Beyond such tactics and strategies which may easily be found in public libraries and computer search engines, we must cease our endless search for spoon-fed solutions and begin to get together and coalesce around the black child from block to block, town to town, state to state and coast to coast as well as in their local “hood.” Then whether they march on Washington or not, black men will be armed with a systematic plan in place to organize around their roles as black men in each and every locale, from one community to another, from the bottom up, organizing around a Black Male Program of National Action to restore the black male to a place of respect and importance in his family and community.
The Black Think Tank hereby calls for all black men and all black organizations of men to unite and synchronize their solutions in a Black Male Program of national Action, spelling out in no uncertain terms what we as a people and America as a whole must do to enable the black male to begin to exercise the best means he can in the performance of his role as a father and a man.

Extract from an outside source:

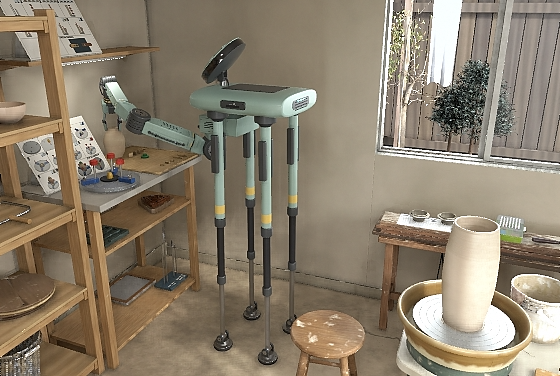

“History teaches us,” Obama told the Urban League, “that equality must be fought for each and every day.” As Frederick Douglass put it, “power concedes nothing without a demand,” and you can talk about the strategies and tactics of horticulture all you want but “you can’t have the harvest without plowing the field…You may not get everything you work for but you must work for everything you get.”
The role of the black male must be as a leader of change, not only for himself but also to show the way to a better future to a confused and morally decadent society. In his search for more and more ways to do what must be done for the black male, but was left undone, he will learn from the history of social change that the point is not so much to understand things as to change them, and it will be the little things that count in a sense, the thing that he can do for himself as well as what he can demand of others or the powers-that-be.